Currently used methods are the following:
interaction_sentence | sentence contains keywords which suggest an interaction |
Filtering
Sentence scores can be useful when identifying sentences for further investigation in the production of suspected interaction occurrences, and the interaction_sentence method is used specifically to filter out results from sentences which do not contain interaction keywords.
Result Scoring
Result scoring involves the assessment of concrete search results which associate bioentities with specific regions of text.
Some result methods may seem unnecessary. For example, the "not chemical name mention" method, whose nature involves identifying results which coincide with chemical/molecule name mentions, might seem better implemented as a term scoring method. However, whilst term scoring is effective when terms can be precisely matched against each other, result scoring is also effective when terms more loosely match similar regions of text. In other cases, such as with the "not uninformative keyword mention" method and the "not uninformative keyword" term scoring method, the latter may obviate the need to apply the former since the list of uninformative keywords might match the original terms exactly (and this should be the case since the list was curated).
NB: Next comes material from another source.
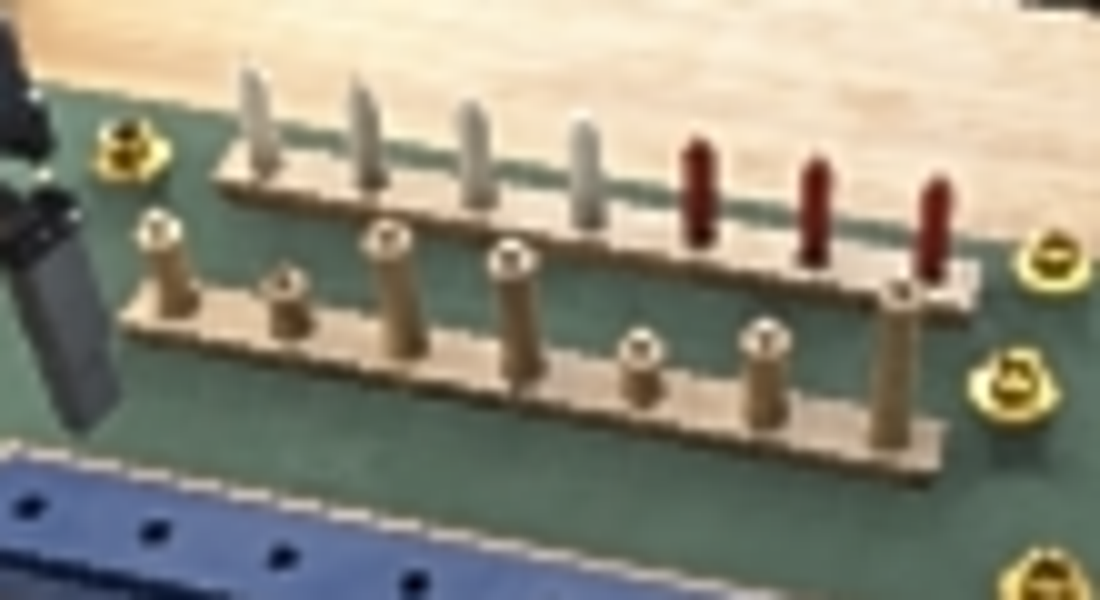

As well as using specific scoring methods, result scores can be propagated from sentence scores; performing this transfer of scoring information effectively specialises the sentence scoring method so that the "interaction sentence" method, for example, would effectively end up scoring results as if it were a "result appears in an interaction sentence" method.
Particularly useful methods:
- not chemical name mention
- not disqualified by keyword
- not part of other mentions
- not uninformative keyword mention
Some methods rely on additional data. Partitions of the table text_result_doc_bioentity_names are required for "competing name" methods, whereas partitions of the text_result_doc_genes table are required for disambiguation methods which employ "unambiguous gene" data.
Result Scoring Techniques
The scoring of results involves inspecting the proposed bioentities and assessing their suitability in a particular document location. Such assessment methods employ the following approaches:
Effect of method | ||
Means of assessment | Confirm bioentity relevance (scoring supported bioentities positively) | Disambiguate bioentities (identifying unsupported bioentities and scoring them negatively) |
Find supporting contextual information | ||
Find more supporting contextual information for the "best" bioentities | ||
Compare bioentities in order to identify the "best" bioentities |
Methods which confirm bioentity relevance may be combined to test whether a mention satisfies the criteria from all such methods. However, where a mention need only satisfy the criteria from a single method, it is more appropriate to combine disambiguation methods, since these should only exclude mentions on a conservative basis.
Competing Names
PubMed #7479798: gene #1434 is referenced by names CSE1 and CAS, but CAS is used ambiguously. Since the other genes referenced by CAS are not supported by other names, CAS is interpreted as also being a reference to gene #1434.